Laws in Poland, Netherlands, Norway, Spain and Greece for employees working hours in construction – what you need to prove

This section is not legal advice. Working-time rules depend on the country, employment status, collective agreement, industry, posted-worker rules and contract type.

The EU baseline

Most EU countries are influenced by the EU Working Time Directive. At a high level, the directive protects workers through rules on maximum weekly working time, daily and weekly rest, breaks and paid annual leave. The EU’s Your Europe guidance states that employers must ensure staff do not work more than 48 hours per week including overtime, although the limit may be averaged over a reference period depending on national rules.

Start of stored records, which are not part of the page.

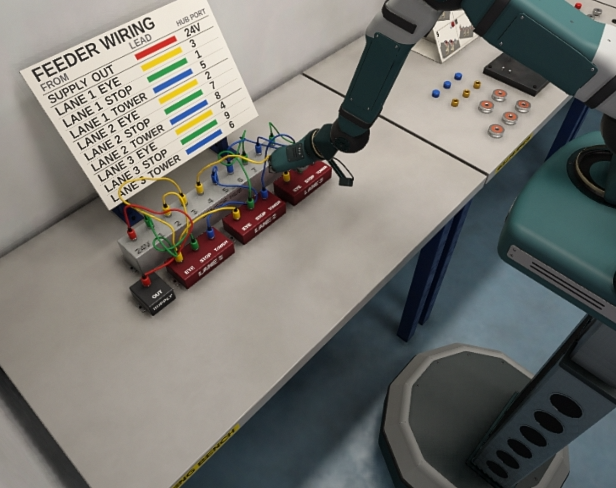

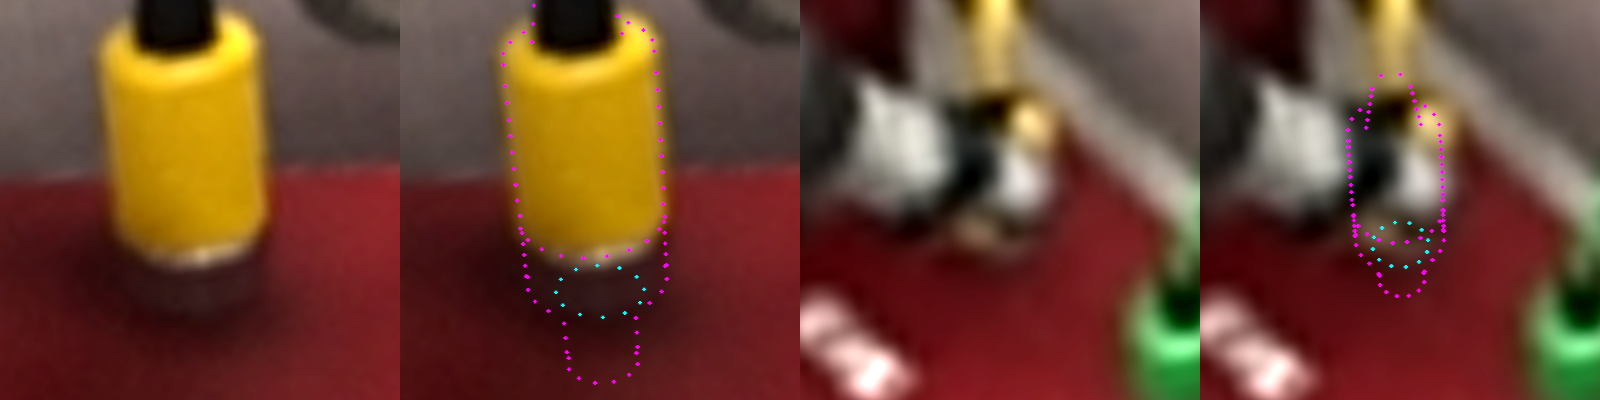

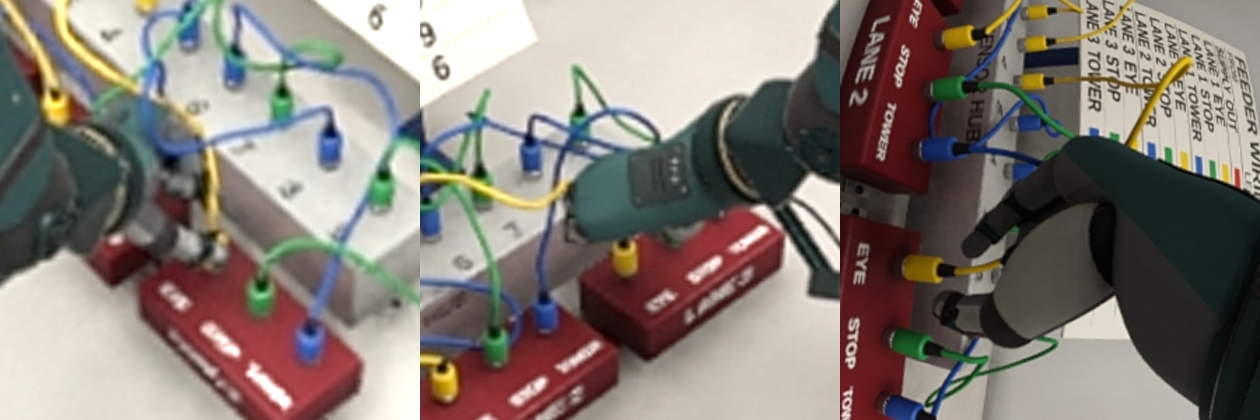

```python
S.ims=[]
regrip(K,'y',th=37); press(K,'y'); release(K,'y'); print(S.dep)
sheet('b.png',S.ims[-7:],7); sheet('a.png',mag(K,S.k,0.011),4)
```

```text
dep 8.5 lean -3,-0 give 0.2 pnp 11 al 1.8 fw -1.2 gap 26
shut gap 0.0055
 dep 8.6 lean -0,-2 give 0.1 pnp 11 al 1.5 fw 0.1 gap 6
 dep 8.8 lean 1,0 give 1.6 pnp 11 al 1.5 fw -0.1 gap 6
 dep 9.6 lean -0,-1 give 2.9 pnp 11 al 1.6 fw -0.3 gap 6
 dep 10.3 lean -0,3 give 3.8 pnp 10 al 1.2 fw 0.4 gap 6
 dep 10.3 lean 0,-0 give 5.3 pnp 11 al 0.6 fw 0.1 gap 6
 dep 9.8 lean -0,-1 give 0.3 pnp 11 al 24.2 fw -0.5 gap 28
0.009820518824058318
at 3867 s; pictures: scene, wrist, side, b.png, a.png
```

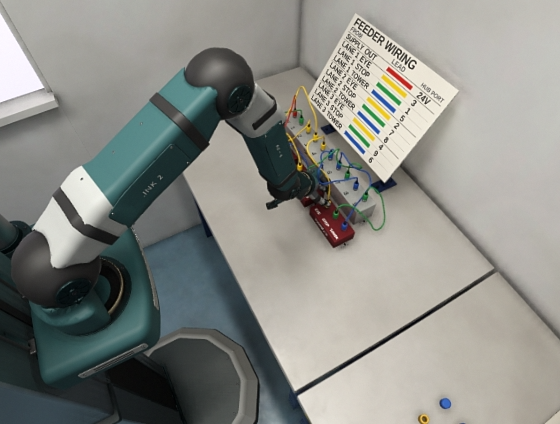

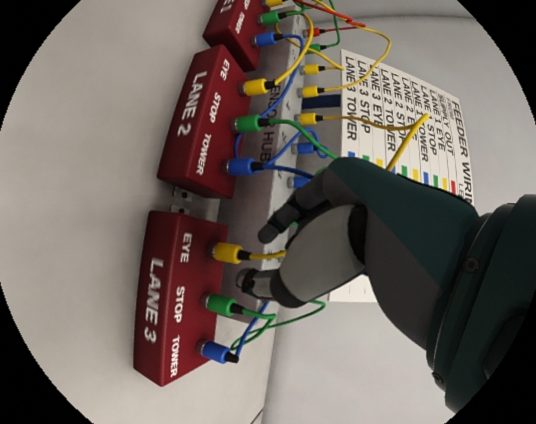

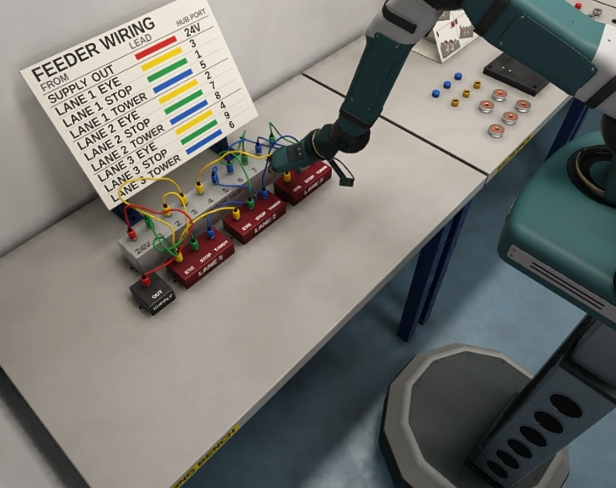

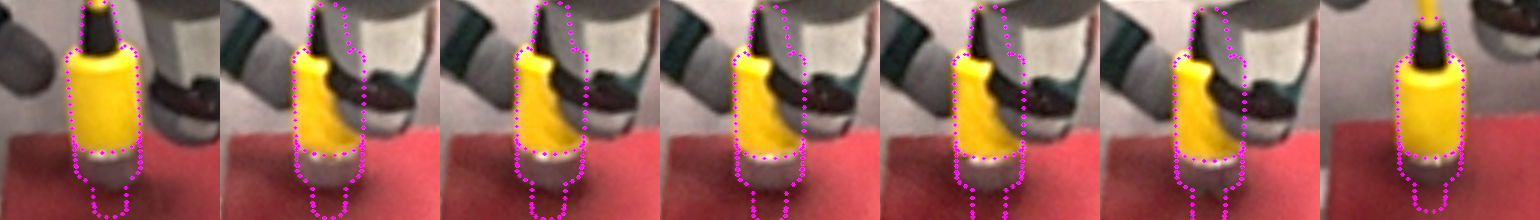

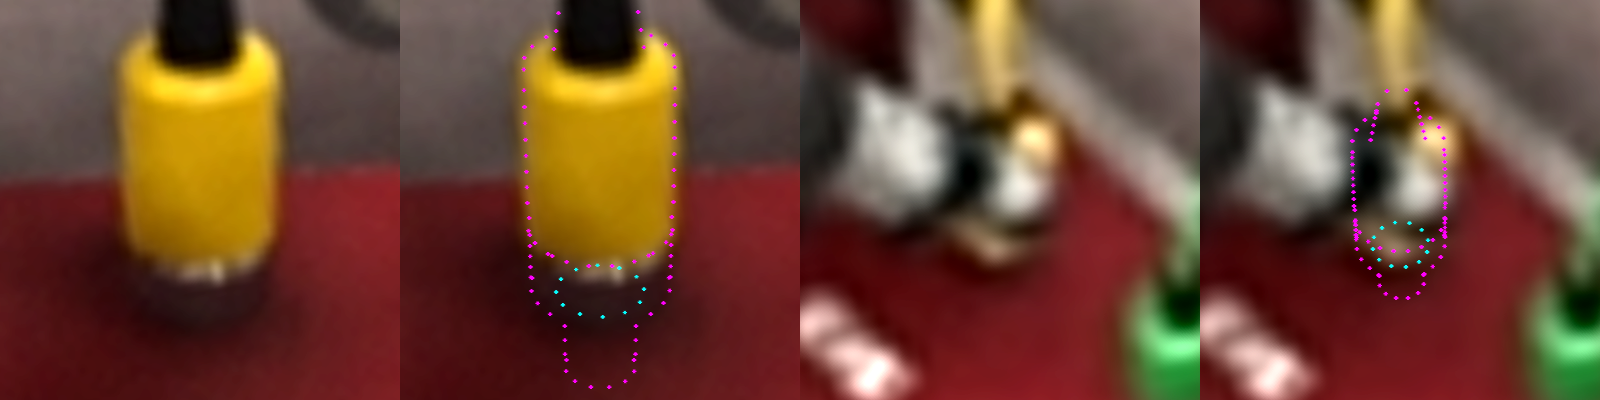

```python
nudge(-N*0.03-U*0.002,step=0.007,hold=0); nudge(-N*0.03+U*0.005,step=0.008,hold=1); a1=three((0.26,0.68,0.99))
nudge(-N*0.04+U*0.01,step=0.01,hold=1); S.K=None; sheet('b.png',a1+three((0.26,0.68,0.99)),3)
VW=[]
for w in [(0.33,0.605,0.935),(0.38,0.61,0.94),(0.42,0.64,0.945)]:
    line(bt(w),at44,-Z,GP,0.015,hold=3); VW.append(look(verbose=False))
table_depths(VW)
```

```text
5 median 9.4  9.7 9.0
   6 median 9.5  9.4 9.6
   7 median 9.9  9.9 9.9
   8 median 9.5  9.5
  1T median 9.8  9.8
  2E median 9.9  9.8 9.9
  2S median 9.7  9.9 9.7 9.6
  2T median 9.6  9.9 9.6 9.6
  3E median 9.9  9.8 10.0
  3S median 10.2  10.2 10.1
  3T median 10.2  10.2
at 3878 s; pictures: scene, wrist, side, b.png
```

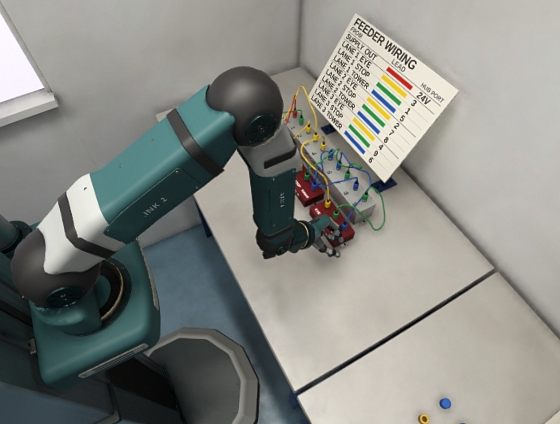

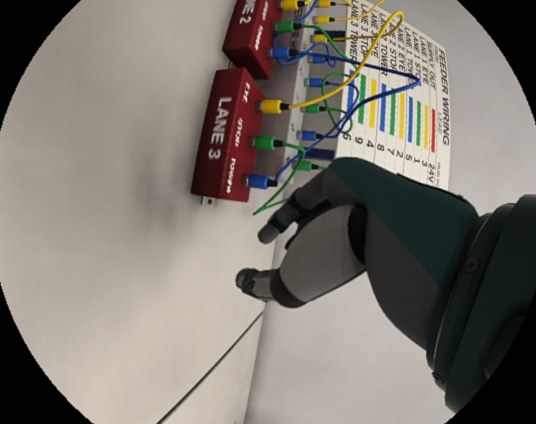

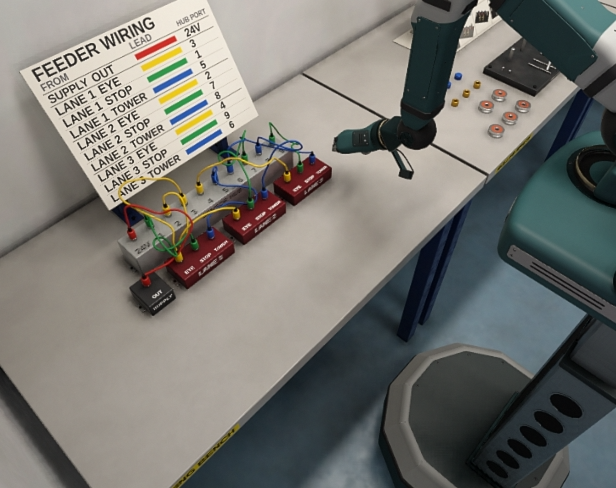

This does not replace local law. Poland, the Netherlands, Spain and Greece each apply working-time rules through their own systems. Norway is not an EU member, but it has its own working-time and HSE requirements.

For subcontractors, the important point is this: working-time compliance requires records.

You cannot prove rest periods, overtime, night work, or project hours if all you have is a WhatsApp message. This is exactly why digital shift planning tools exist, not to add administration, but to generate the proof that compliance requires.

Poland

Polish government guidance explains that standard working time is generally based on 8 hours per day and an average 40 hours per week in an average five-day working week within the adopted reference period. [source]

Polish government guidance also states that workers are entitled to at least 11 hours of uninterrupted daily rest and at least 35 hours of continuous weekly rest.[source]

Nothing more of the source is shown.